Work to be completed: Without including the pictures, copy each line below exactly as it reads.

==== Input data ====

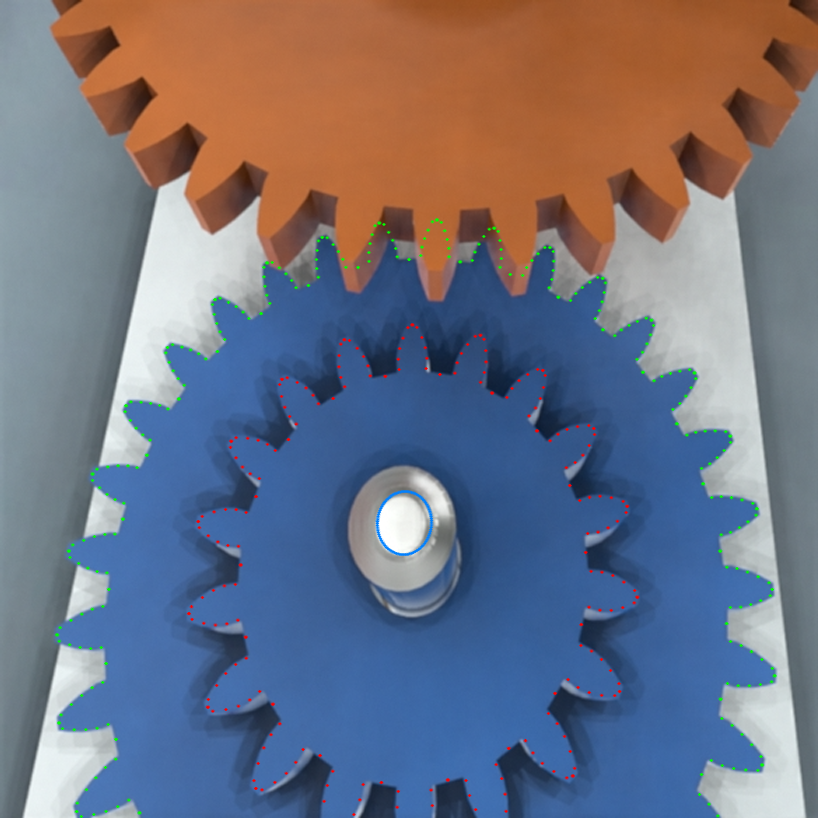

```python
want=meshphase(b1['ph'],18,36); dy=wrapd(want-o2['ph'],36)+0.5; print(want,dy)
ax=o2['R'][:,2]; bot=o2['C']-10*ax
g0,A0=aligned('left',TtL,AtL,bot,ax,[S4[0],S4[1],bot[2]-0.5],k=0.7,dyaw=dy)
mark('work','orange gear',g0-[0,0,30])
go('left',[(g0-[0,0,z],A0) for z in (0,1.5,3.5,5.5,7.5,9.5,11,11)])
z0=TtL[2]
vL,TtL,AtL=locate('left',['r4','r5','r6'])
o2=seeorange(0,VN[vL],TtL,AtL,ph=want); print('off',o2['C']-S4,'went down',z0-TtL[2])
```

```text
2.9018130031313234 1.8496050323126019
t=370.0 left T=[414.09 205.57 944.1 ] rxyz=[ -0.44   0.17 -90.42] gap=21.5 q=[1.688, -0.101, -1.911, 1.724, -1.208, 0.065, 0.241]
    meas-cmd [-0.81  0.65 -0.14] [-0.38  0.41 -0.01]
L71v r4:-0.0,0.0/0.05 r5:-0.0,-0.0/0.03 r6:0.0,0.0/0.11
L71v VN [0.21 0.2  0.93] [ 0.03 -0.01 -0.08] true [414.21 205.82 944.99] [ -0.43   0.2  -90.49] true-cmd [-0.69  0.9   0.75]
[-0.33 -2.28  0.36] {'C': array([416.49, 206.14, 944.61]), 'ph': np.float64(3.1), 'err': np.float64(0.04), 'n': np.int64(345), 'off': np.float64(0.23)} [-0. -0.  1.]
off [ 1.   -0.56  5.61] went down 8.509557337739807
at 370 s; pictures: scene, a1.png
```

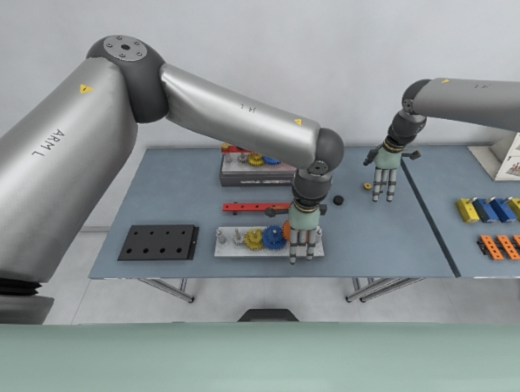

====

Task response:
```python
want=meshphase(b1['ph'],18,36); dy=wrapd(want-o2['ph'],36)+0.5; print(want,dy)
ax=o2['R'][:,2]; bot=o2['C']-10*ax
g0,A0=aligned('left',TtL,AtL,bot,ax,[S4[0],S4[1],bot[2]-0.5],k=0.7,dyaw=dy)
mark('work','orange gear',g0-[0,0,30])
go('left',[(g0-[0,0,z],A0) for z in (0,1.5,3.5,5.5,7.5,9.5,11,11)])
z0=TtL[2]
vL,TtL,AtL=locate('left',['r4','r5','r6'])
o2=seeorange(0,VN[vL],TtL,AtL,ph=want); print('off',o2['C']-S4,'went down',z0-TtL[2])
```

```text
2.9018130031313234 1.8496050323126019
t=370.0 left T=[414.09 205.57 944.1 ] rxyz=[ -0.44   0.17 -90.42] gap=21.5 q=[1.688, -0.101, -1.911, 1.724, -1.208, 0.065, 0.241]
    meas-cmd [-0.81  0.65 -0.14] [-0.38  0.41 -0.01]
L71v r4:-0.0,0.0/0.05 r5:-0.0,-0.0/0.03 r6:0.0,0.0/0.11
L71v VN [0.21 0.2  0.93] [ 0.03 -0.01 -0.08] true [414.21 205.82 944.99] [ -0.43   0.2  -90.49] true-cmd [-0.69  0.9   0.75]
[-0.33 -2.28  0.36] {'C': array([416.49, 206.14, 944.61]), 'ph': np.float64(3.1), 'err': np.float64(0.04), 'n': np.int64(345), 'off': np.float64(0.23)} [-0. -0.  1.]
off [ 1.   -0.56  5.61] went down 8.509557337739807
at 370 s; pictures: scene, a1.png
```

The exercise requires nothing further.